Una volta si credeva che il Biancospino fosse il corpo trasformato di una strega che si era mutata nella forma di un albero. In realtà è più probabile che gli spiriti visti nel biancospino non fossero streghe mutaforme, ma Driadi o Fate degli alberi.
L’albero o il cespuglio di biancospino fatato ci ricorda la presenza delle Fate che vivono nelle vicinanze. Il biancospino fatato è sacro ed inviolabile, poiché segna i territori delle Fate, ed il terreno circostante è benedetto dalla sua presenza.
La saggezza popolare ci informa che è pura follia tagliare o danneggiare un biancospino, soprattutto se si tratta di un albero solitario che cresce in uno spazio aperto e segna il confine tra vicini, nei pressi di un pozzo sacro, di un cerchio delle fate o di una casa: abbattere un biancospino porta calamità e disgrazie, in quanto significa disonorare o non rispettare i territori delle Fate che vivono vicino a noi.
Onorando il sacro biancospino, gli abitanti del Mondo di Mezzo acquisiscono la capacità di curare e proteggere la santità di ogni aspetto della vita e, in questo modo, divengono più saggi. I giardini delle Sacerdotesse dell’Antica Religione contenevano almeno un cespuglio di Biancospino.
I Greci si servivano dei rami fioriti per adornare gli altari durante le cerimonie nuziali.

Usi magici del Biancospino:

I romani avevano dedicato questa pianta alla dea Flora che regnava sul mese di Maggio, il mese delle purificazioni e della castità, simboleggiata dal bianco dei fiori, ed era usata per decorare i Pali di Maggio, per accrescere la fertilità ed al medesimo scopo viene ancora oggi usata nei matrimoni, specie in Primavera. 

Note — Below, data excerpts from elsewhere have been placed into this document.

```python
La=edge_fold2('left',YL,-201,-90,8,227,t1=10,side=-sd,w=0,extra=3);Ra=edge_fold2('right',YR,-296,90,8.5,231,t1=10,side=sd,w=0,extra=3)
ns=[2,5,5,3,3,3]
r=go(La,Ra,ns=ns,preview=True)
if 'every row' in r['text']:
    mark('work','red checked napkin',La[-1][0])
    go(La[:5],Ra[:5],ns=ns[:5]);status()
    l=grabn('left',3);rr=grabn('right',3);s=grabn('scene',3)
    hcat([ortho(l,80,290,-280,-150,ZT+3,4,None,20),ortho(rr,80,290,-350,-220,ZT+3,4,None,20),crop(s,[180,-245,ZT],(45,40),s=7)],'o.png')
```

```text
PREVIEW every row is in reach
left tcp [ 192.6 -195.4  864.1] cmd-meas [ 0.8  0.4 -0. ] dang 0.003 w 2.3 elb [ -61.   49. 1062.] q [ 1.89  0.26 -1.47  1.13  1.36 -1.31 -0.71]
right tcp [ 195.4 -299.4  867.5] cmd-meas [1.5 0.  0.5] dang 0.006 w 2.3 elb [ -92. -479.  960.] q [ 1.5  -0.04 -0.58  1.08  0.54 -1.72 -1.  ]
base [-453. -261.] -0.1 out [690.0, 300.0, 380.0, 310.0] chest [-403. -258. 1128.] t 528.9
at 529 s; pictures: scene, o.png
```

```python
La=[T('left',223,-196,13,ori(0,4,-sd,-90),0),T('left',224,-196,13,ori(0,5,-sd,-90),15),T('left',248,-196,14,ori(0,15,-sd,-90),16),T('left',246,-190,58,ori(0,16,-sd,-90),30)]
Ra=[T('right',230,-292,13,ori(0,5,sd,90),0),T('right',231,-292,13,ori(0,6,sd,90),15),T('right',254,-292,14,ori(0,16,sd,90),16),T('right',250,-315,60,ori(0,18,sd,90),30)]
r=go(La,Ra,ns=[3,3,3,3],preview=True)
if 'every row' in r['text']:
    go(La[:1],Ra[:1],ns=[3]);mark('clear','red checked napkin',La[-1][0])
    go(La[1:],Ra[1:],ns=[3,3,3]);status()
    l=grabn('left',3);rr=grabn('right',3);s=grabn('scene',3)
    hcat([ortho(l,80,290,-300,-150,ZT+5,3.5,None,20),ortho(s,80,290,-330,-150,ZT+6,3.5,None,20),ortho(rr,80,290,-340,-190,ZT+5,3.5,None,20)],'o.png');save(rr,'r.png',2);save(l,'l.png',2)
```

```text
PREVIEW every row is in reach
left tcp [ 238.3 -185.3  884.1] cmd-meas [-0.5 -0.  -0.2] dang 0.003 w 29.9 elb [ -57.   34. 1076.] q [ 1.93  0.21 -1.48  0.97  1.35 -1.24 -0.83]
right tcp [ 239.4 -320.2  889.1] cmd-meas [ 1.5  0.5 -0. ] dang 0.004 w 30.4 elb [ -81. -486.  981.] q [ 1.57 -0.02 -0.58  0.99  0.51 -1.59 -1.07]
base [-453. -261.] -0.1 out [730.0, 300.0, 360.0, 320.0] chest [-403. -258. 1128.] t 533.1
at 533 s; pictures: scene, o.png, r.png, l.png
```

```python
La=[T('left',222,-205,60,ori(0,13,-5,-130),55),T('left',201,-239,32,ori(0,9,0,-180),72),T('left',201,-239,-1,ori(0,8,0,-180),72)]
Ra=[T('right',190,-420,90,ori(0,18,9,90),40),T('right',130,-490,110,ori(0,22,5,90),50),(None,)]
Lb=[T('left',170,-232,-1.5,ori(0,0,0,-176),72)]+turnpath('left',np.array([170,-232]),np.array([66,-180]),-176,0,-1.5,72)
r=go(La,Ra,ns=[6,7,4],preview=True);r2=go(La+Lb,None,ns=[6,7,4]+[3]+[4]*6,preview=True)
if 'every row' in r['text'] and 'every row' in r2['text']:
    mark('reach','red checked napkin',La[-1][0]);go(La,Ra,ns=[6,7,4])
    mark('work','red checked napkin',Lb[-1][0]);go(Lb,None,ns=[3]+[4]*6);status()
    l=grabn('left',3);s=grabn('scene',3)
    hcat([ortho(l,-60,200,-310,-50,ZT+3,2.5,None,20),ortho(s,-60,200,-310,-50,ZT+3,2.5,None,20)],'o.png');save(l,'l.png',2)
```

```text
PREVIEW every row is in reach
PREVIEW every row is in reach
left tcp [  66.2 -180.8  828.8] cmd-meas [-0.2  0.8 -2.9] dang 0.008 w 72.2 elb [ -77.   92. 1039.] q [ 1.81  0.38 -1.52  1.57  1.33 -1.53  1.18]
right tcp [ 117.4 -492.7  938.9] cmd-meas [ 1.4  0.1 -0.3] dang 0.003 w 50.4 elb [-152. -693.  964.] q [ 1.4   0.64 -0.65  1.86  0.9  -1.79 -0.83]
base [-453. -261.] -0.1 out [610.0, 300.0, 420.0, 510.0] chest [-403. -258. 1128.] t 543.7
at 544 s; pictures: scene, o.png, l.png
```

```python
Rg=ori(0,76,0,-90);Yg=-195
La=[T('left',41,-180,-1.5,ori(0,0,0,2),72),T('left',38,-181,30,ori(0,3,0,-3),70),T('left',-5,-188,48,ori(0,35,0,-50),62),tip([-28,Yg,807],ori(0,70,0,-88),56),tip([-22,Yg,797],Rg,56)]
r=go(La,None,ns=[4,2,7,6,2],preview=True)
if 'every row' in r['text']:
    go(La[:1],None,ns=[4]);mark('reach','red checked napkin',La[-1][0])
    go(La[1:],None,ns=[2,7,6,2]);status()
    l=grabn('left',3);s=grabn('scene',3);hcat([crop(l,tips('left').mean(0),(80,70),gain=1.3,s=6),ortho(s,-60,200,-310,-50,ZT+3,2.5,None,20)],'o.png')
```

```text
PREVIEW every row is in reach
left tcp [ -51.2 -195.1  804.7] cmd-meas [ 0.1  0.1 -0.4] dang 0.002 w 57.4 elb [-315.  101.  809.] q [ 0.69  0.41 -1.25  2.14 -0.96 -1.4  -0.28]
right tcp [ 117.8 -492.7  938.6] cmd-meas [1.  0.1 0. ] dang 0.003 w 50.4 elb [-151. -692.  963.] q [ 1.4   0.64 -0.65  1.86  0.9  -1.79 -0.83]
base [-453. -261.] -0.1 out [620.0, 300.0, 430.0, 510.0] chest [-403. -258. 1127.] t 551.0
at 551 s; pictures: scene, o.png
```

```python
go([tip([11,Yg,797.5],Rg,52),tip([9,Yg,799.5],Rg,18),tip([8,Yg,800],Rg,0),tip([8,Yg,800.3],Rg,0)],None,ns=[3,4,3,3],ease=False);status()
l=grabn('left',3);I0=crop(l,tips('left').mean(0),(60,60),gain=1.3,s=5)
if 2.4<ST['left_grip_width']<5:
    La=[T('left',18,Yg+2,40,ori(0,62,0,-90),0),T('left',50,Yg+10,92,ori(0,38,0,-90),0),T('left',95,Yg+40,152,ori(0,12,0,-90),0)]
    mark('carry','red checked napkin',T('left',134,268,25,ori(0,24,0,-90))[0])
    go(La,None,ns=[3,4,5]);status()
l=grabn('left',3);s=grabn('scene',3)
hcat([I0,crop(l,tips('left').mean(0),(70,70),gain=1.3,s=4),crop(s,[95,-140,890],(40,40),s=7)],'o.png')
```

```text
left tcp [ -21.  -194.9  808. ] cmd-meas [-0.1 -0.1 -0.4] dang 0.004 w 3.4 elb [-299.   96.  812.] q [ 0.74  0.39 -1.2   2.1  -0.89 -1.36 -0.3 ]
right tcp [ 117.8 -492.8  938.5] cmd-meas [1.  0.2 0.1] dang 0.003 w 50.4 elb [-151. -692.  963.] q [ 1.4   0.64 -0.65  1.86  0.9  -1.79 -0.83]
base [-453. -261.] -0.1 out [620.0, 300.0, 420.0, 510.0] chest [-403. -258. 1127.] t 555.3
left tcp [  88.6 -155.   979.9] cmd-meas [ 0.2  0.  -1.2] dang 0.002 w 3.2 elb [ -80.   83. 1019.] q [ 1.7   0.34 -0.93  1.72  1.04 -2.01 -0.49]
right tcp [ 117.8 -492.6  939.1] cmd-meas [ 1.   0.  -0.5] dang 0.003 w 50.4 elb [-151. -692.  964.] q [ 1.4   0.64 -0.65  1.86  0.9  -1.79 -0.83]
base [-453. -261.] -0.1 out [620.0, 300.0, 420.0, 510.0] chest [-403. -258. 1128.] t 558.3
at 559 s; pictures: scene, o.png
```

Utilizzata anche per scacciare il malocchio e la sfortuna, usavano adornare le culle dei neonati con piccoli rami fioriti per proteggerli dagli incantesimi.I pescatori lo portano con sé in un sacchettino di stoffa per assicurarsi un’abbondante pesca.

Indossato, ridona felicità in caso di tristezza o depressione.


Piantato in un vaso o nel giardino di casa, protegge dai fulmini e dagli spiriti malvagi e preserva le case dai danni derivanti dalle tempeste.

Personalità dei nati sotto il segno del Biancospino

Temperamento creativo, mobile, rapido, un po’ infantile. Più che del compagno si innamora dell’amore ma, troppo volubile e curioso per fermarsi a lungo, si lascia sedurre per poi fuggire in cerca di un altro fiore.